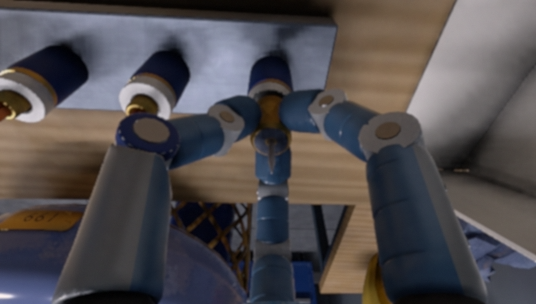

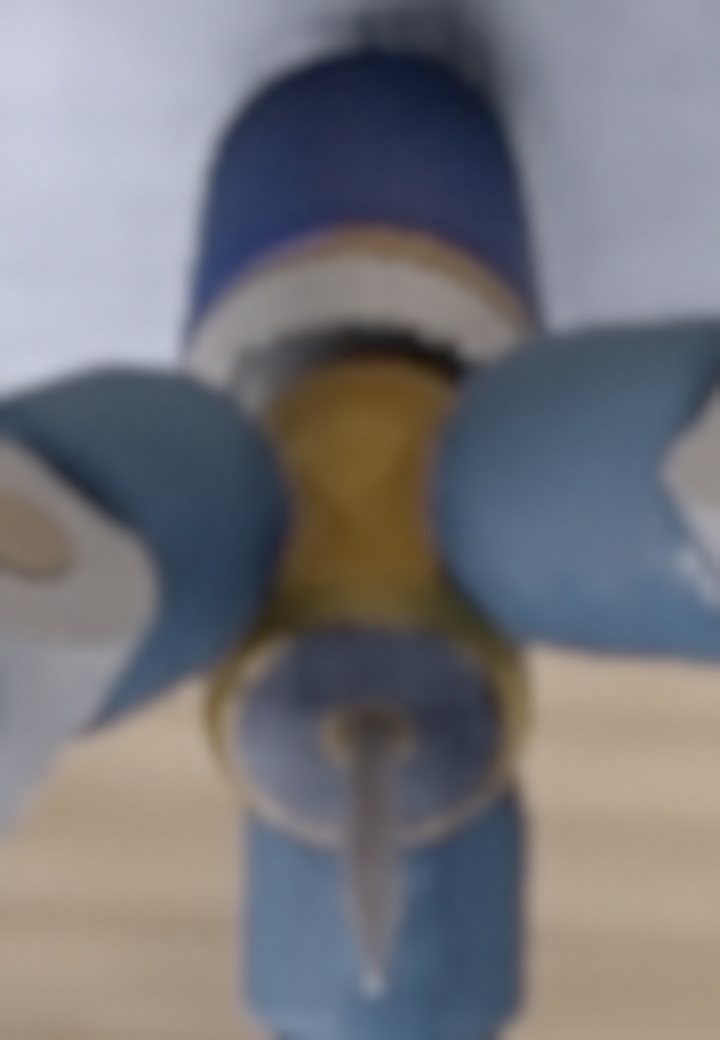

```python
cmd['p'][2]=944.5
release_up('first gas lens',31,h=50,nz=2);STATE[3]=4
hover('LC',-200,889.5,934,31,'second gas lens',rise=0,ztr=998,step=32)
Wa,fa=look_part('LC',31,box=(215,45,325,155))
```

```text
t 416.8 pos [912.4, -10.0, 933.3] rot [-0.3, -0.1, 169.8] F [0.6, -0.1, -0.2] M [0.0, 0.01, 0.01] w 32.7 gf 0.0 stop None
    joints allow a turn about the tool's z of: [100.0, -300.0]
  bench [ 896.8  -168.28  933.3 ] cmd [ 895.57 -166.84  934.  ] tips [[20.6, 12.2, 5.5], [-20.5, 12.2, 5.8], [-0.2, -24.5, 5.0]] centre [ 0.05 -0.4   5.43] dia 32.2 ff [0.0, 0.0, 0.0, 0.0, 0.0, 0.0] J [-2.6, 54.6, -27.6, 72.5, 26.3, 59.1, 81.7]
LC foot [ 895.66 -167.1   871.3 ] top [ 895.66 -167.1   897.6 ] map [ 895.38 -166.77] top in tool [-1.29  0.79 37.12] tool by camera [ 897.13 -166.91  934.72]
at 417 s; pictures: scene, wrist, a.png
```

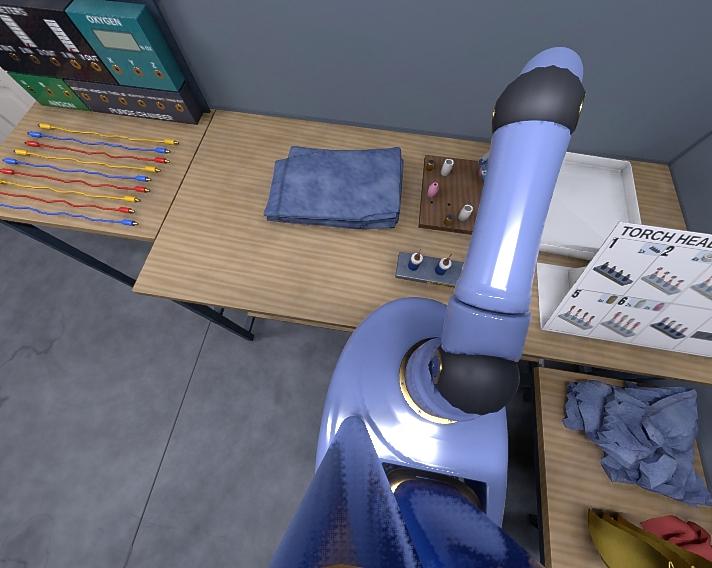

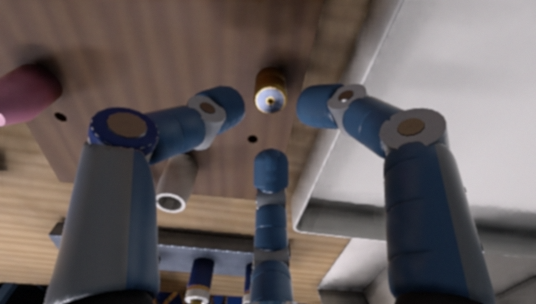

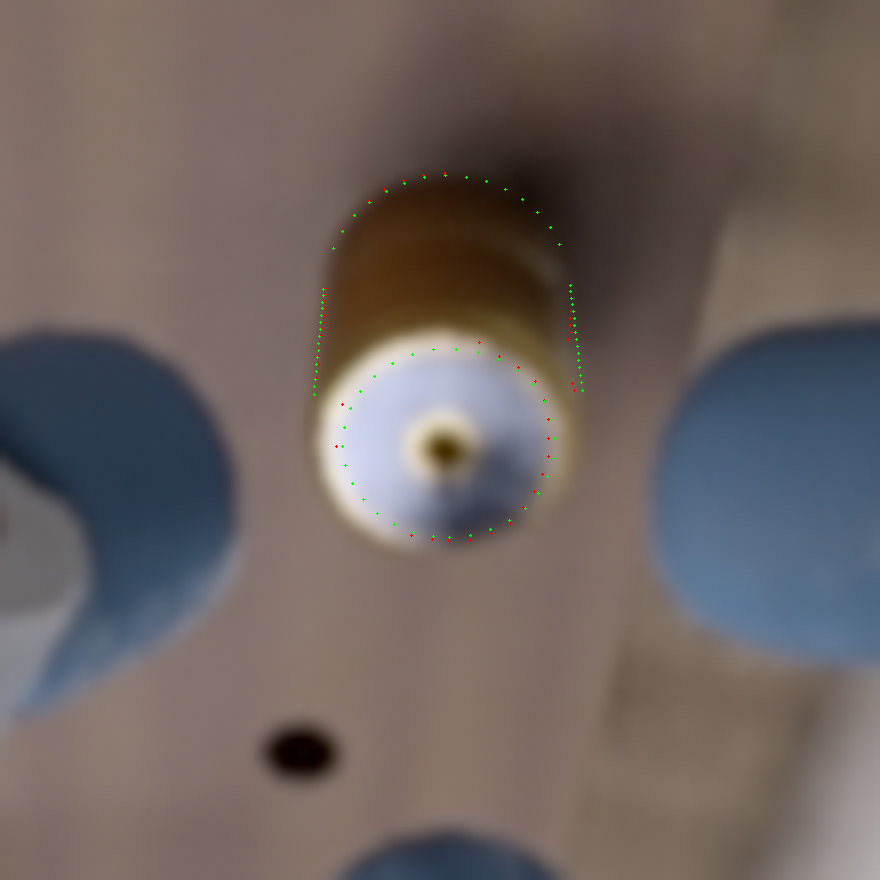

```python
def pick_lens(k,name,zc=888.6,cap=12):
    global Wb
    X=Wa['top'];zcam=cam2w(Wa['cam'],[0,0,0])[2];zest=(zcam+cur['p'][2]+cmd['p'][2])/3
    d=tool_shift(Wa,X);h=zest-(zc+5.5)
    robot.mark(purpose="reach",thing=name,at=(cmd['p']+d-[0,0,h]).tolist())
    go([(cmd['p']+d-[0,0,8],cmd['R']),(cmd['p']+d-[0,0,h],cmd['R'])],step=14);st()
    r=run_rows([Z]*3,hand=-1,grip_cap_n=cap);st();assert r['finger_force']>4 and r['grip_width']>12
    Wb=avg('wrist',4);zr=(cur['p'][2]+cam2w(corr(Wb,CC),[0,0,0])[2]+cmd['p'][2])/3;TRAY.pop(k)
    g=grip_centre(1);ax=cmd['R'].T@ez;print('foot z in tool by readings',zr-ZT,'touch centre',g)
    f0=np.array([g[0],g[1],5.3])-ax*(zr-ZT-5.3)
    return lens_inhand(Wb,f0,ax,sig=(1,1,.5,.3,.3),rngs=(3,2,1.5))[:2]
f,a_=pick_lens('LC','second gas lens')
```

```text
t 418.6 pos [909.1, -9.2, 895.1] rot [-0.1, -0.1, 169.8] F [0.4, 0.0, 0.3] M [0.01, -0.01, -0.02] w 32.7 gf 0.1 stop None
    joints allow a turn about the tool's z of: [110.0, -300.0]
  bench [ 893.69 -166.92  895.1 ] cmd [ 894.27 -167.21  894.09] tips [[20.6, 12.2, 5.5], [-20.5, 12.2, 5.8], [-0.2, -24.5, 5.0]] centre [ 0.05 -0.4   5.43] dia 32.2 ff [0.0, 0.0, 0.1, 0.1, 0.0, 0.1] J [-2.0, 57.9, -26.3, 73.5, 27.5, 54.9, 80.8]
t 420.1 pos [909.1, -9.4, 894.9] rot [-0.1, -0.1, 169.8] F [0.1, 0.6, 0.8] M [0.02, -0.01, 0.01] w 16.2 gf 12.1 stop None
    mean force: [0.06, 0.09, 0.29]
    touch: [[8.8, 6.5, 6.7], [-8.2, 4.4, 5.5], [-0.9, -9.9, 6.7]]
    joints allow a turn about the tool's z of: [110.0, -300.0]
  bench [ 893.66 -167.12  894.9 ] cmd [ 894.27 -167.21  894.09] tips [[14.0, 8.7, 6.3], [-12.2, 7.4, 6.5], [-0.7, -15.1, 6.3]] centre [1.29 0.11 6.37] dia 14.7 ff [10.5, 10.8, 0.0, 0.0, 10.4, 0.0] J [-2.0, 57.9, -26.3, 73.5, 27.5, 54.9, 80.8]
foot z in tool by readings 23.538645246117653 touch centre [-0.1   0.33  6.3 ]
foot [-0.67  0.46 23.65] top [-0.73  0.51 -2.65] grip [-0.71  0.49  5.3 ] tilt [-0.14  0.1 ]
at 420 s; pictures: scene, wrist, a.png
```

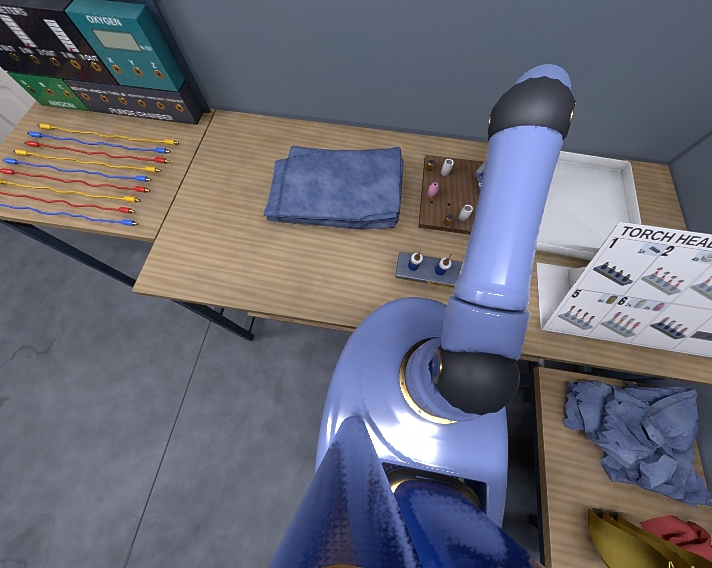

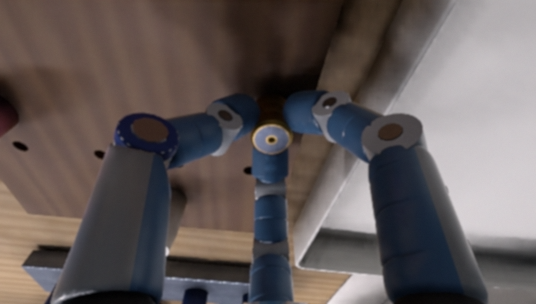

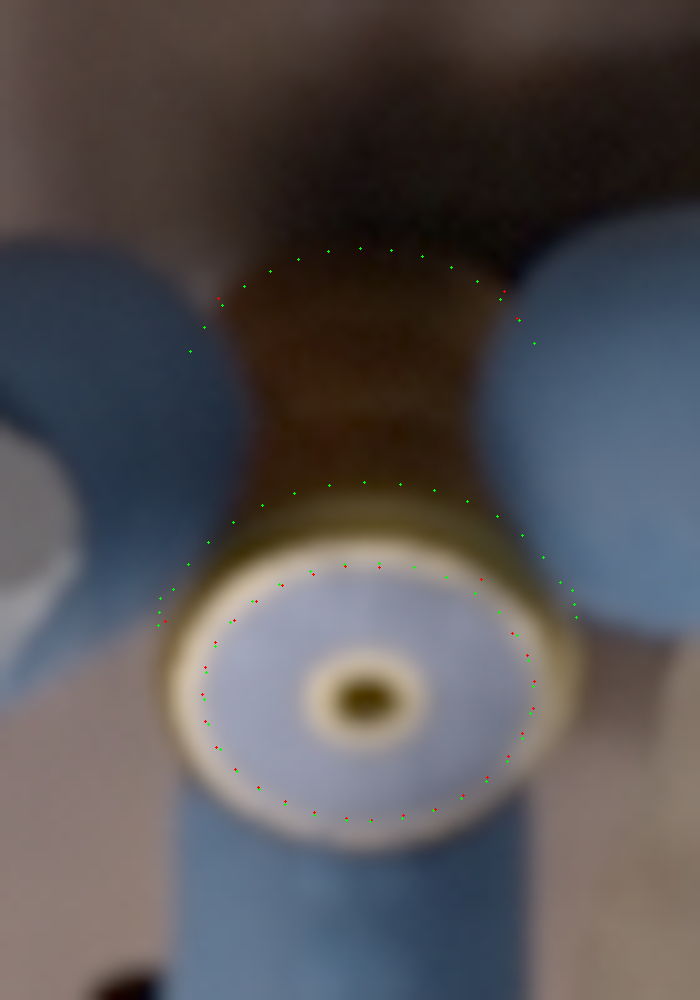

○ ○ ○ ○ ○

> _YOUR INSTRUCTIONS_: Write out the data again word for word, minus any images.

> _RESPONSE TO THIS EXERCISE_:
```python
cmd['p'][2]=944.5
release_up('first gas lens',31,h=50,nz=2);STATE[3]=4
hover('LC',-200,889.5,934,31,'second gas lens',rise=0,ztr=998,step=32)
Wa,fa=look_part('LC',31,box=(215,45,325,155))
```

```text
t 416.8 pos [912.4, -10.0, 933.3] rot [-0.3, -0.1, 169.8] F [0.6, -0.1, -0.2] M [0.0, 0.01, 0.01] w 32.7 gf 0.0 stop None
    joints allow a turn about the tool's z of: [100.0, -300.0]
  bench [ 896.8  -168.28  933.3 ] cmd [ 895.57 -166.84  934.  ] tips [[20.6, 12.2, 5.5], [-20.5, 12.2, 5.8], [-0.2, -24.5, 5.0]] centre [ 0.05 -0.4   5.43] dia 32.2 ff [0.0, 0.0, 0.0, 0.0, 0.0, 0.0] J [-2.6, 54.6, -27.6, 72.5, 26.3, 59.1, 81.7]
LC foot [ 895.66 -167.1   871.3 ] top [ 895.66 -167.1   897.6 ] map [ 895.38 -166.77] top in tool [-1.29  0.79 37.12] tool by camera [ 897.13 -166.91  934.72]
at 417 s; pictures: scene, wrist, a.png
```




```python
def pick_lens(k,name,zc=888.6,cap=12):
    global Wb
    X=Wa['top'];zcam=cam2w(Wa['cam'],[0,0,0])[2];zest=(zcam+cur['p'][2]+cmd['p'][2])/3
    d=tool_shift(Wa,X);h=zest-(zc+5.5)
    robot.mark(purpose="reach",thing=name,at=(cmd['p']+d-[0,0,h]).tolist())
    go([(cmd['p']+d-[0,0,8],cmd['R']),(cmd['p']+d-[0,0,h],cmd['R'])],step=14);st()
    r=run_rows([Z]*3,hand=-1,grip_cap_n=cap);st();assert r['finger_force']>4 and r['grip_width']>12
    Wb=avg('wrist',4);zr=(cur['p'][2]+cam2w(corr(Wb,CC),[0,0,0])[2]+cmd['p'][2])/3;TRAY.pop(k)
    g=grip_centre(1);ax=cmd['R'].T@ez;print('foot z in tool by readings',zr-ZT,'touch centre',g)
    f0=np.array([g[0],g[1],5.3])-ax*(zr-ZT-5.3)
    return lens_inhand(Wb,f0,ax,sig=(1,1,.5,.3,.3),rngs=(3,2,1.5))[:2]
f,a_=pick_lens('LC','second gas lens')
```

```text
t 418.6 pos [909.1, -9.2, 895.1] rot [-0.1, -0.1, 169.8] F [0.4, 0.0, 0.3] M [0.01, -0.01, -0.02] w 32.7 gf 0.1 stop None
    joints allow a turn about the tool's z of: [110.0, -300.0]
  bench [ 893.69 -166.92  895.1 ] cmd [ 894.27 -167.21  894.09] tips [[20.6, 12.2, 5.5], [-20.5, 12.2, 5.8], [-0.2, -24.5, 5.0]] centre [ 0.05 -0.4   5.43] dia 32.2 ff [0.0, 0.0, 0.1, 0.1, 0.0, 0.1] J [-2.0, 57.9, -26.3, 73.5, 27.5, 54.9, 80.8]
t 420.1 pos [909.1, -9.4, 894.9] rot [-0.1, -0.1, 169.8] F [0.1, 0.6, 0.8] M [0.02, -0.01, 0.01] w 16.2 gf 12.1 stop None
    mean force: [0.06, 0.09, 0.29]
    touch: [[8.8, 6.5, 6.7], [-8.2, 4.4, 5.5], [-0.9, -9.9, 6.7]]
    joints allow a turn about the tool's z of: [110.0, -300.0]
  bench [ 893.66 -167.12  894.9 ] cmd [ 894.27 -167.21  894.09] tips [[14.0, 8.7, 6.3], [-12.2, 7.4, 6.5], [-0.7, -15.1, 6.3]] centre [1.29 0.11 6.37] dia 14.7 ff [10.5, 10.8, 0.0, 0.0, 10.4, 0.0] J [-2.0, 57.9, -26.3, 73.5, 27.5, 54.9, 80.8]
foot z in tool by readings 23.538645246117653 touch centre [-0.1   0.33  6.3 ]
foot [-0.67  0.46 23.65] top [-0.73  0.51 -2.65] grip [-0.71  0.49  5.3 ] tilt [-0.14  0.1 ]
at 420 s; pictures: scene, wrist, a.png
```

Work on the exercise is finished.